I have lost a couple of nucs already.
These were ones I had marked as probably too weak to survive when I did a check in mid October. They were about 2 frames of bees at that stage, nucs made up late August which never got a chance to build up in the relentless rain..
One of them had a little cluster of bees and the queen like one of Doris' fantasy football CCD colonies - so I tipped them into an apidea for the time being. The other was the one which I reported last weekend had a visit by a rat which had chewed through a couple of combs.
I really should have combined a few of these weaker nucs a while back but they all have new queens and I was reluctant to squash any.

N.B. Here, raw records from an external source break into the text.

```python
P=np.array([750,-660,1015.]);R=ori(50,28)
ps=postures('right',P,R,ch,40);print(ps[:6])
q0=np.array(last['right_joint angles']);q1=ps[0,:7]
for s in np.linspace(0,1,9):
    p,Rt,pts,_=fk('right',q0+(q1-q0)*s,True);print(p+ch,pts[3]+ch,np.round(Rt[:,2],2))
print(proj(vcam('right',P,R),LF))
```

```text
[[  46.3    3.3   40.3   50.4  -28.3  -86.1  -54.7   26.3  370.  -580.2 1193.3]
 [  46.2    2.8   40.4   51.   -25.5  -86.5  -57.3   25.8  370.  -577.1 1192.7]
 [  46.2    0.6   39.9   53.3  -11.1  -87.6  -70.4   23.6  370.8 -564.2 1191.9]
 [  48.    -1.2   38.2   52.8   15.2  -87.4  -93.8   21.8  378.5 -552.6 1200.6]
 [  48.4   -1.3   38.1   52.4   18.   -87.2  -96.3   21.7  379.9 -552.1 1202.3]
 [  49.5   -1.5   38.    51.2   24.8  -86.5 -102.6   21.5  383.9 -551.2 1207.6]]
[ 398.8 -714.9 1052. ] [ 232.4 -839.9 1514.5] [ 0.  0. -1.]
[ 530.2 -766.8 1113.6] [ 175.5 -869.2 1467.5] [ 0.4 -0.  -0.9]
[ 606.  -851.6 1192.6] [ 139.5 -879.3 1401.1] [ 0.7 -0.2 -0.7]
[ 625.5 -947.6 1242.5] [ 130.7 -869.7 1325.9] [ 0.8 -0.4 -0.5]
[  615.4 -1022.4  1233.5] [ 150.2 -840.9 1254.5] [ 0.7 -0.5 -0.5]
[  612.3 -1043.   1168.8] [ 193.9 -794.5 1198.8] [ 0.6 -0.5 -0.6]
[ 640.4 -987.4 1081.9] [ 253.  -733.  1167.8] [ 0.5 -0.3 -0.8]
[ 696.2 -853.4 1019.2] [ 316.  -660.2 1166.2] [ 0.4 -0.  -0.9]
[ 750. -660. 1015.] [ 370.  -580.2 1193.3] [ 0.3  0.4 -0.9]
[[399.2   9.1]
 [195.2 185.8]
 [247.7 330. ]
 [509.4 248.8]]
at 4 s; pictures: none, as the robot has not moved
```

I guess I should consider it as natural selection in action.
I reckon I will find a couple more casualties when I apply the oxalic shortly.
Some people might get a shock if they have not checked the bees since the late summer thymol treatment.
I see elsewhere Murray McG is predicting a bad winter and I would concur with that as clusters seem smaller than usual. Some are likely to dwindle to nothing and there will likely be a few queen failures as well.
last winter was brilliant. I only lost one basket case nuc and most local beekeepers had very few losses.
this winter looks like being a lot tougher.
I probably tried to increase too much from 17 to well over 30 but I met a guy in Stirling had increased from 20 to 60 this year. Wonder how his are doing?